The celebrity cemetery on Broome Street has no headstones, graves or flowers. Through Sunday, the Whitebox Art Center will display 51 portraits from British painter Robert Priseman’s “FAME” series, depicting stars who “died prematurely from suicide or as a result of a self-destructive lifestyle.”
To toy with the idea that our culture tends to deify famous people, Priseman painted each portrait on a wooden religious icon he found on eBay. It’s a bleak concept, but the artworks are far less creepy than anything you’ll find at Madame Tussauds.
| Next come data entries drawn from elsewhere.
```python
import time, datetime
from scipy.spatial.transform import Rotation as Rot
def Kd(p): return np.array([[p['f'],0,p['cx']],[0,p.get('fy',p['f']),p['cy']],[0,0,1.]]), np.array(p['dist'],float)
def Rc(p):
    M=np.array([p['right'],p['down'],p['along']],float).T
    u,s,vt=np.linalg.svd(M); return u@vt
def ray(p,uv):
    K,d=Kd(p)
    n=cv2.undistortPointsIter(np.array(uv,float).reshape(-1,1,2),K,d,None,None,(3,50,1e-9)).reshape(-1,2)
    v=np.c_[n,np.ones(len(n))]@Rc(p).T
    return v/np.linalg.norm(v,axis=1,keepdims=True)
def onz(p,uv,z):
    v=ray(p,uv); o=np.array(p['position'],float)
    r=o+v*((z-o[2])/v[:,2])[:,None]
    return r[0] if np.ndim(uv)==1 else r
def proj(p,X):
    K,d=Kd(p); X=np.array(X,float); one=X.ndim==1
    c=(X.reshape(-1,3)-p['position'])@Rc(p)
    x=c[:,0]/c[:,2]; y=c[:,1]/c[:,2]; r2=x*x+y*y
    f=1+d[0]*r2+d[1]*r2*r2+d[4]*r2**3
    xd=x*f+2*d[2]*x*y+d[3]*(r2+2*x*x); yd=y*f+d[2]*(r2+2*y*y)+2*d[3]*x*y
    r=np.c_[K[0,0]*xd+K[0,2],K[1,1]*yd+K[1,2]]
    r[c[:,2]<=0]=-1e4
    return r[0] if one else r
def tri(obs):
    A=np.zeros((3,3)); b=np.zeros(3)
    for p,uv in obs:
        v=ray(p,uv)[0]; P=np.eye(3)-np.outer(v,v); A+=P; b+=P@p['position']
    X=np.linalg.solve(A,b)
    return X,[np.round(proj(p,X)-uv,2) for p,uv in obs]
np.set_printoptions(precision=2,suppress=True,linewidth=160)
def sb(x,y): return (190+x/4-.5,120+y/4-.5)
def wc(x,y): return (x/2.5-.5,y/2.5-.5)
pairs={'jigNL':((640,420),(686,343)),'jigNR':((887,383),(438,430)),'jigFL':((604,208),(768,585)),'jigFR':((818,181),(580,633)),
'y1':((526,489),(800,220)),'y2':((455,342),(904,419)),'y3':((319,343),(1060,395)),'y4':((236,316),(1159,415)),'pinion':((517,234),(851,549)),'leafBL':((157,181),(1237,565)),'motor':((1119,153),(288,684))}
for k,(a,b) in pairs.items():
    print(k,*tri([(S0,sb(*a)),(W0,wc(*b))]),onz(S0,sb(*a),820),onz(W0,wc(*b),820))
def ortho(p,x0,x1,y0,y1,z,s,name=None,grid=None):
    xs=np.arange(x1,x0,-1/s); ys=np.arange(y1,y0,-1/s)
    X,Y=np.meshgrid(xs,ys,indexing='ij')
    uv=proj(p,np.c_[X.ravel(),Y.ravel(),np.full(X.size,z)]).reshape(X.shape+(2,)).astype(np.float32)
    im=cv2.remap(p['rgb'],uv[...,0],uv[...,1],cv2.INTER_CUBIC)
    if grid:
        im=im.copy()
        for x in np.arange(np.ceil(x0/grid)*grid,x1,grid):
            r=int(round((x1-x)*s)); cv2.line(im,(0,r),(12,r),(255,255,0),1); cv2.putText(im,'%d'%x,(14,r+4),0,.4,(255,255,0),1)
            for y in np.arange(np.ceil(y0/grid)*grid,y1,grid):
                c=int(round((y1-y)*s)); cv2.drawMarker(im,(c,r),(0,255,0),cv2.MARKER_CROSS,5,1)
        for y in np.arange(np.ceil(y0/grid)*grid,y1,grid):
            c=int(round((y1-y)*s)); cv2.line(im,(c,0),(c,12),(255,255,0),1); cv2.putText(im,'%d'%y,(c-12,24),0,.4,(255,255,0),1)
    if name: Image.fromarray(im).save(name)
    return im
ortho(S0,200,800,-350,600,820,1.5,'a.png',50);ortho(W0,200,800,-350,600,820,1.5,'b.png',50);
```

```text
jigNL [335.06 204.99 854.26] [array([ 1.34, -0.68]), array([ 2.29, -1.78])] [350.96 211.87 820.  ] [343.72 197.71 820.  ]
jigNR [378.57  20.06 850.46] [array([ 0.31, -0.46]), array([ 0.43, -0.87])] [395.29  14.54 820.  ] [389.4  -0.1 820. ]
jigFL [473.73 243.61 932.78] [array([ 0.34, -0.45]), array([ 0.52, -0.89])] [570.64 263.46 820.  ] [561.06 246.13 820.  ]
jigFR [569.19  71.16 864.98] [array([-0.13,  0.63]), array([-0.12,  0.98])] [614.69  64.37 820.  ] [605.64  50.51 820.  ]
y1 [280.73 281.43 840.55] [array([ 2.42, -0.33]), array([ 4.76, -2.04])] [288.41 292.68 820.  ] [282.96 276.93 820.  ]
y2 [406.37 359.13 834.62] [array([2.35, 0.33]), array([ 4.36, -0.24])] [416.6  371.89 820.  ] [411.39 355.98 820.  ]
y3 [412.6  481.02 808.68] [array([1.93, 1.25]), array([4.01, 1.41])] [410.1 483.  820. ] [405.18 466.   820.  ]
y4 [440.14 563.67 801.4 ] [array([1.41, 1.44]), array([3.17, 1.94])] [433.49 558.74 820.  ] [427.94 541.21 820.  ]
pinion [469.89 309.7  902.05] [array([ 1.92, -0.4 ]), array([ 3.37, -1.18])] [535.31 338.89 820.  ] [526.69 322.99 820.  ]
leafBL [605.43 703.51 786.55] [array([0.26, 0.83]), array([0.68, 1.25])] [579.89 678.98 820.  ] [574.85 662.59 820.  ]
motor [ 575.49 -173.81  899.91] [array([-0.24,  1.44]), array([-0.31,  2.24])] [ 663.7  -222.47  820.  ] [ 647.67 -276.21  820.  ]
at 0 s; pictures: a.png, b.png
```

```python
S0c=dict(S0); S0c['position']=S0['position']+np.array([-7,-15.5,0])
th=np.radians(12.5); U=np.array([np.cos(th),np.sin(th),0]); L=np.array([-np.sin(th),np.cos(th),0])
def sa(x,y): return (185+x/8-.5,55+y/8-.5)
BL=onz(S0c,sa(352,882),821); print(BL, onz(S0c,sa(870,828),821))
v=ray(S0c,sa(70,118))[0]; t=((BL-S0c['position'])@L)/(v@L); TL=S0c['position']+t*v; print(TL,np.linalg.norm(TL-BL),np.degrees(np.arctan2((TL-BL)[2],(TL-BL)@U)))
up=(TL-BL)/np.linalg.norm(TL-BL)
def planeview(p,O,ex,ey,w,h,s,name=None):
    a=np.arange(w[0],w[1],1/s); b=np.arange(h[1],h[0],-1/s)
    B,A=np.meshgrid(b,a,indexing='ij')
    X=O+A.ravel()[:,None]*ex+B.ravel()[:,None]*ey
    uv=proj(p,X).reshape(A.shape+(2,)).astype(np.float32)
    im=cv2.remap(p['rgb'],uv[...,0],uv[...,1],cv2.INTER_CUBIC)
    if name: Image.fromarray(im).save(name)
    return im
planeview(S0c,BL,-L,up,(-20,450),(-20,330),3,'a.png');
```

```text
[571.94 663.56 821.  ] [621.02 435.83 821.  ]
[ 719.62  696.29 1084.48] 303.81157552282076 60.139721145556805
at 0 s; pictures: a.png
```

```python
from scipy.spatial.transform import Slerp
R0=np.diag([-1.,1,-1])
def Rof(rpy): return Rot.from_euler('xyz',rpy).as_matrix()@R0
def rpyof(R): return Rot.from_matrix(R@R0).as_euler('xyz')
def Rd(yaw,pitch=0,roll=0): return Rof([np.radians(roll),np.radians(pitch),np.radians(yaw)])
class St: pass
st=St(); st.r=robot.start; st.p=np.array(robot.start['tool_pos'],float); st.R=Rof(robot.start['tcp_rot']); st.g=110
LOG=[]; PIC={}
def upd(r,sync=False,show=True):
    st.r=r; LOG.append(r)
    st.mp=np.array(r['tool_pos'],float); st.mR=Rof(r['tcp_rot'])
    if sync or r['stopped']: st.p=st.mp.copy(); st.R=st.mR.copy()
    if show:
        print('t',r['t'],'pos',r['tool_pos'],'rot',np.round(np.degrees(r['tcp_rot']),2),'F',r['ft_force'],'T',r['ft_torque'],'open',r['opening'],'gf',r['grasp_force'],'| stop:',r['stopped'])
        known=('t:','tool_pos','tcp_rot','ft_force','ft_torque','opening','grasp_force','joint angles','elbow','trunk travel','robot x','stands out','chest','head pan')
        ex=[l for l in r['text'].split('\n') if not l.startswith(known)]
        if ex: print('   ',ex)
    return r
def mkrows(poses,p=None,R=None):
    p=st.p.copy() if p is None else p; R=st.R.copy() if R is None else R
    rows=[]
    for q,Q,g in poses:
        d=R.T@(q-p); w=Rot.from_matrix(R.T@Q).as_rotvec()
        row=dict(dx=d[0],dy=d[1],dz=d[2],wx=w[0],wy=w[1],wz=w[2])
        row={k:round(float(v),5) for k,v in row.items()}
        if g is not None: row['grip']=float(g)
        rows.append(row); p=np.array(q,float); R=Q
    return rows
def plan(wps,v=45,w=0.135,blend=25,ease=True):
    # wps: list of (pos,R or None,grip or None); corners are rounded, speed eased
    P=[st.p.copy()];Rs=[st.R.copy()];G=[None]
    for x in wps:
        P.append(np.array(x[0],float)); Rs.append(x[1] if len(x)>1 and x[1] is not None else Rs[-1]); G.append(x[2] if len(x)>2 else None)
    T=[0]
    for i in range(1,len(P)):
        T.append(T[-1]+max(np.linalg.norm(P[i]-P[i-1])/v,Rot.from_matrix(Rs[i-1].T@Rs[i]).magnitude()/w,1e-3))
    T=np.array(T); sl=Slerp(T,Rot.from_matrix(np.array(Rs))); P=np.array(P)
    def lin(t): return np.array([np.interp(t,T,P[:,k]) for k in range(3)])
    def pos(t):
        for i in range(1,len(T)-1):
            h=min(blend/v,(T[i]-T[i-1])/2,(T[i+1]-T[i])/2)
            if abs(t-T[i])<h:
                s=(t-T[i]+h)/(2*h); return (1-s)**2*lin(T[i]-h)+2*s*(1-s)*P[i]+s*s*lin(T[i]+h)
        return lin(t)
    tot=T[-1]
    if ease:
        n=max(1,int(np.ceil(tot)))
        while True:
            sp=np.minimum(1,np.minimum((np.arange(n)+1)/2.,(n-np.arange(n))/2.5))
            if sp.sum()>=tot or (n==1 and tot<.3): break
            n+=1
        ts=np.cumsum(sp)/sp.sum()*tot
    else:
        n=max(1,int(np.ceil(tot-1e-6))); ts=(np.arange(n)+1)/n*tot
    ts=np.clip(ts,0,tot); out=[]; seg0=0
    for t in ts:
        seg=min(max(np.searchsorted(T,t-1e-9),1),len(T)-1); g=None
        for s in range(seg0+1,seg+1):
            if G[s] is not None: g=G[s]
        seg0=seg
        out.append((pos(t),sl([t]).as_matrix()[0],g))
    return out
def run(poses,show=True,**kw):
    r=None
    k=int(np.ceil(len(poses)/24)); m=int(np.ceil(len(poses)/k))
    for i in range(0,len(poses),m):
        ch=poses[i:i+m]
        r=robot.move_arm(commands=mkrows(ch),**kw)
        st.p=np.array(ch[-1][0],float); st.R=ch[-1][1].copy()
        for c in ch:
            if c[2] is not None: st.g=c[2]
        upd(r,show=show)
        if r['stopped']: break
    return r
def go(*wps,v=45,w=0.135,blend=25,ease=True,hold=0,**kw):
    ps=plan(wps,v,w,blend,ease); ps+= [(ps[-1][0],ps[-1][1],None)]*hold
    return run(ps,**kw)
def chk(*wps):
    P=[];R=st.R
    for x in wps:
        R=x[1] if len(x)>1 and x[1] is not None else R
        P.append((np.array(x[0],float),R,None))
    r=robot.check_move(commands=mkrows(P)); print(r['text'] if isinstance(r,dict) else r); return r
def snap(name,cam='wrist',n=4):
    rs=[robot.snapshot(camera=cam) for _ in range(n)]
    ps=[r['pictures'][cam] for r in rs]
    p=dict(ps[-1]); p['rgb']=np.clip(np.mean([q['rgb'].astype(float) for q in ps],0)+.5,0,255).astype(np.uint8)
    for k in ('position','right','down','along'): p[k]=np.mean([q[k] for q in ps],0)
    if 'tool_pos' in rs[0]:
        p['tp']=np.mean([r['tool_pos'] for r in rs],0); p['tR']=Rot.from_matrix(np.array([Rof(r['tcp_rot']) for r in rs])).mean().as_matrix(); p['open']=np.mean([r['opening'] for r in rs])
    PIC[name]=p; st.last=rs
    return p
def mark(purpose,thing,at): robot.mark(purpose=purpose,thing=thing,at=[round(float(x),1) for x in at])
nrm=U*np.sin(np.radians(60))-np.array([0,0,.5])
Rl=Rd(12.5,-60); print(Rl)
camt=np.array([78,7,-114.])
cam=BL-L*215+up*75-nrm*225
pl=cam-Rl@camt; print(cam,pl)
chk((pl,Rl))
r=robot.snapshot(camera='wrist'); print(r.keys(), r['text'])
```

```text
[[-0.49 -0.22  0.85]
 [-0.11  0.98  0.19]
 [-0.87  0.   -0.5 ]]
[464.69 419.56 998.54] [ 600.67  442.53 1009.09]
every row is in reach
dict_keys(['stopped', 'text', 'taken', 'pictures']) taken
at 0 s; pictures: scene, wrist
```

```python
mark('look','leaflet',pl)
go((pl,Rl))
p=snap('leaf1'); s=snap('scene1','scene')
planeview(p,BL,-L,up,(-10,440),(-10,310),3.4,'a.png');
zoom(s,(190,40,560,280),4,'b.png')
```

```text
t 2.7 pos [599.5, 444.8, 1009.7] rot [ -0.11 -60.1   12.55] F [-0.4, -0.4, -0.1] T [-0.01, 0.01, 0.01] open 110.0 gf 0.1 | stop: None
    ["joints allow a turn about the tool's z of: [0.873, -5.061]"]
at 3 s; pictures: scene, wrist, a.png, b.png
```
An eclectic group has been assembled here on the Lower East Side. You’ve got your doomed child stars (Judy Garland, Dana Plato, Jonathan Brandis), artists (Mark Rothko, Frida Kahlo, Diane Arbus, Jean-Michel Basquiat), poets (Sylvia Plath, Anne Sexton, Kostas Karyotakis) and pin-ups (Marilyn Monroe and Anna Nicole Smith, who once claimed to be Monroe’s daughter — Monroe died in 1962 and Smith was born in 1967).
Representing the ultra-exclusive “27 Club” of musicians that died at that age are portraits of Jim Morrison, Janis Joplin and Kurt Cobain. Amy Winehouse, who also died at age 27, was among the 100 paintings shown in Essex last year, but isn’t among the half that traveled to the LES. No word on whether David Foster Wallace was in the first exhibit, but he isn’t here (although writers Hunter S. Thompson and Ernest Hemingway are. Hemingway’s granddaughter, Margaux, is on the other side of the gallery).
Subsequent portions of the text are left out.